Animal Town and Clowns

There is a place in the cartoon part of my brain where the dream-stories of Fantastica take place.  I am trying to get my goofiness all lined up to produce a more finished cartoon saga using all the goof-gas and whooey that I have stored up in that squirrel-den I call my mind.  I prepared a setting already… a single set that already showed you what Animal Town looks like, where all the people are anthropomorphized animals.  Here it is again to refresh your memory.

Animal Town

Animal Town is just one place in the larger Toon World of my silly imaginings.  There are many more.  I intend to draw these toons in what I call “Clown Noir”… that is, the drawings will be in pen and ink, filmed in black and white and red… especially red for noses.  Got the idea?  I hope I haven’t spoiled the joke already.  Spoiled jokes are kinda like spoiled milk; they make you want to put a clothespin on your nose (and that kinda hurts, so it becomes harder to laugh.)

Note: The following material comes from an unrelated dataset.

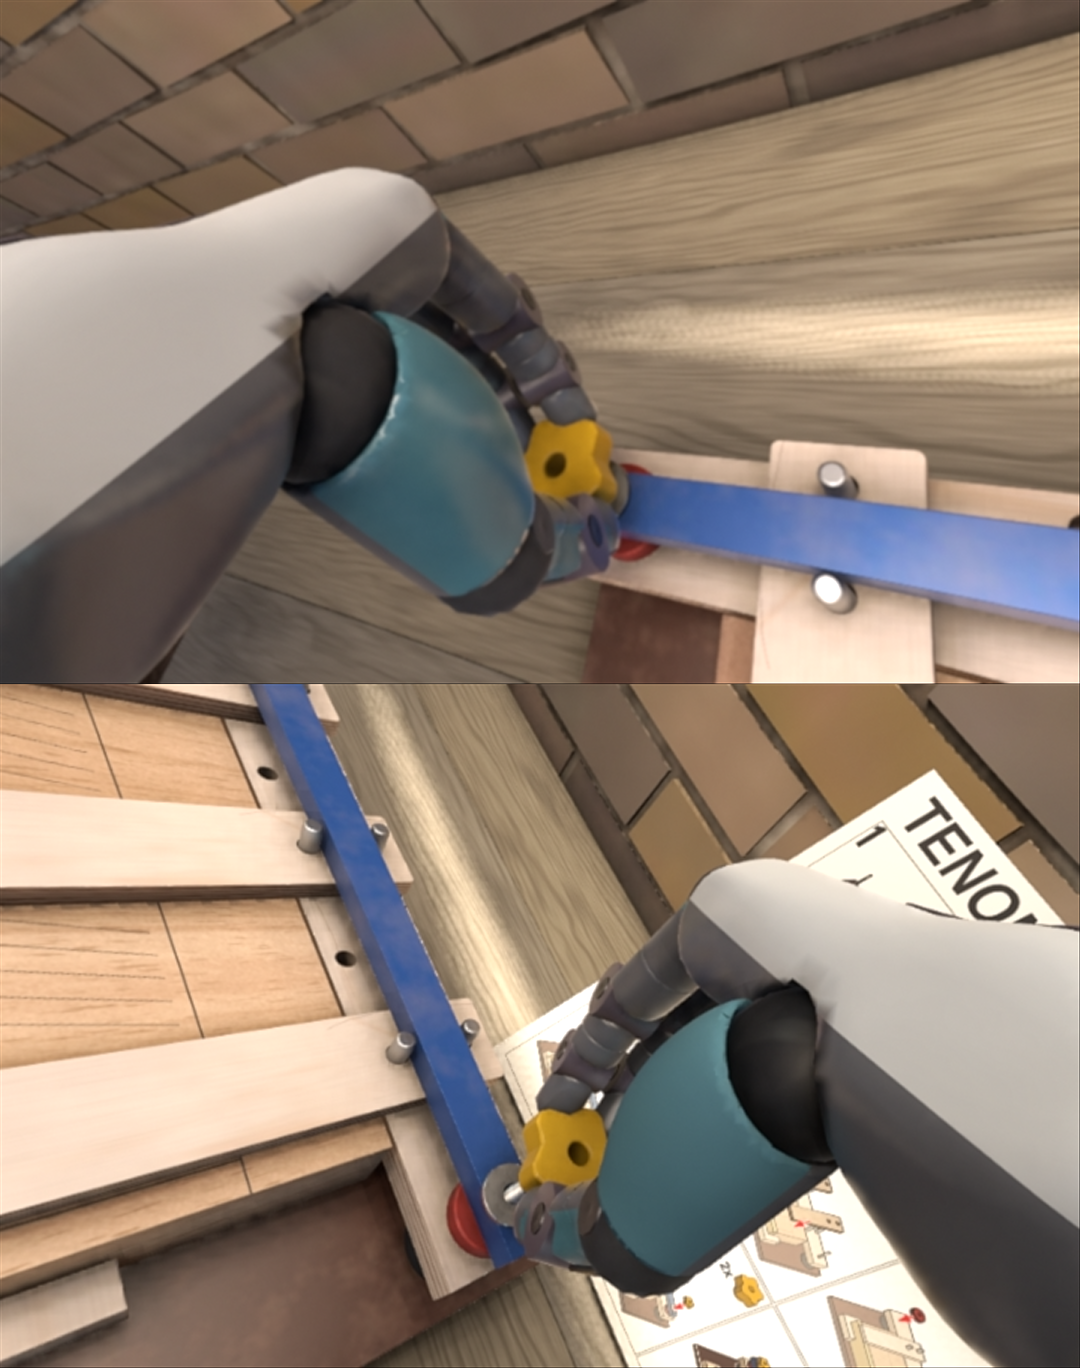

I also wanted to introduce a few of the denizens of Fantastica.  (That’s denizens, not Dennis’ sons, because I used to think all the people that lived in one place somehow became the children of Dennis, but then Dennis told me that just ain’t so!)

Rugs

Rugs Rabbity is a class of cartoon character I like to call a hero.   I know what it looks like.  I probably did steal the character from Warner Brothers, but filtered through my dreams Rugs becomes something else other than pure Bugs.  He is, after all, a parody of a parody, and when that turns all parrot-y then we are looking at un-punny puns.  Makes you want to put another clothespin on your nose, doesn’t it?”

Mick n Beady

And here are two more parrots that I hope you will recognize and copyright lawyers will not.  They are much more insane and destructive than their counterparts from Mr. Prizney.

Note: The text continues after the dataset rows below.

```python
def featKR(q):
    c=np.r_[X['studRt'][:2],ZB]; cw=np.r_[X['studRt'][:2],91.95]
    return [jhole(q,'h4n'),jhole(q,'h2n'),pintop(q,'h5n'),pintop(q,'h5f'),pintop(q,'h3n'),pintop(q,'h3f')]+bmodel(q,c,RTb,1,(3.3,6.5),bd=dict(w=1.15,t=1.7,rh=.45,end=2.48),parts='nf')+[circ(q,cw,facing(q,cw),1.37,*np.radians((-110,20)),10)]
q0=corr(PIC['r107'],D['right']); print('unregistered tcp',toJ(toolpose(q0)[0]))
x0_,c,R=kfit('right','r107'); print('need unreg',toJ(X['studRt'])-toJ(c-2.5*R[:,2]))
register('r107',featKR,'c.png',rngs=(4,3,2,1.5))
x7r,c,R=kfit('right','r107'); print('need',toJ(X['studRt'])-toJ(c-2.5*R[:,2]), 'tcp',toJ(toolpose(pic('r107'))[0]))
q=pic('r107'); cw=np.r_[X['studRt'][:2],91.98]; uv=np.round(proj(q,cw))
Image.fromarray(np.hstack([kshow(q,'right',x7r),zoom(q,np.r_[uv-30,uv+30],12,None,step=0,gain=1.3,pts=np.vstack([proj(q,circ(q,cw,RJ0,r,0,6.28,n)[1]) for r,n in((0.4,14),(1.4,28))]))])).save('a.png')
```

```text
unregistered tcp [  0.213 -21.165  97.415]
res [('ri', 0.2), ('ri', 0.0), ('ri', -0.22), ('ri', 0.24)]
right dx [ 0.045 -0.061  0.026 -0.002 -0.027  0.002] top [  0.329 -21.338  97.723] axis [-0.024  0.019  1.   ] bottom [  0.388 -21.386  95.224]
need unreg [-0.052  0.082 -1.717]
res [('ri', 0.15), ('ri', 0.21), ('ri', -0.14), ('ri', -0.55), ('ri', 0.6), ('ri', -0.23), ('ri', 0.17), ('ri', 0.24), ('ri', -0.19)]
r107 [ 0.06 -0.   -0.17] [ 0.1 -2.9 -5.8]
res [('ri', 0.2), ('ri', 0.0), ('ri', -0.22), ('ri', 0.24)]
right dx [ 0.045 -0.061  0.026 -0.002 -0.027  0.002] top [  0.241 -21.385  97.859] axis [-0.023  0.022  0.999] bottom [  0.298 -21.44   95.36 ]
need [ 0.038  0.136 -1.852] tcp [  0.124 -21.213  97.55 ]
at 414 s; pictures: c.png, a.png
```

But cartoon dreams are not all animalized, and not all borrowed from elsewhere.  I am capable of making up my own characters too that don’t satirize and plagiarize and turn me into a toon-thief.  If you visit Crumpwell’s Wild West Ranch, there are one-of-a-kind characters that you might meet there too.

Flash

Flash Crumpwell is a hero character also.  But unlike Rugs, he is a little dim in the light-bulb-lighting department.

Handsome Harry has always got his face covered somehow, because, after all, if you are so good-looking that women always faint at your feet and men always shoot you on sight, life can become a little too interesting.  All in all, as a villain, he would rather just blow stuff up!

Davy

Princess Doe-Eyes is the real ruler of the Bignose Tribe, because, after all, she has a tiny nose, and her father is chief because his nose is the biggest in the tribe, but he can’t really see over it or around it… and when you’re in charge, that can kinda get in the way.  Davy Crickett is an Indian fighter from the old days, but he cannot bring himself to fight with the Princess or her Bignose Tribe.  He much prefers to play with her.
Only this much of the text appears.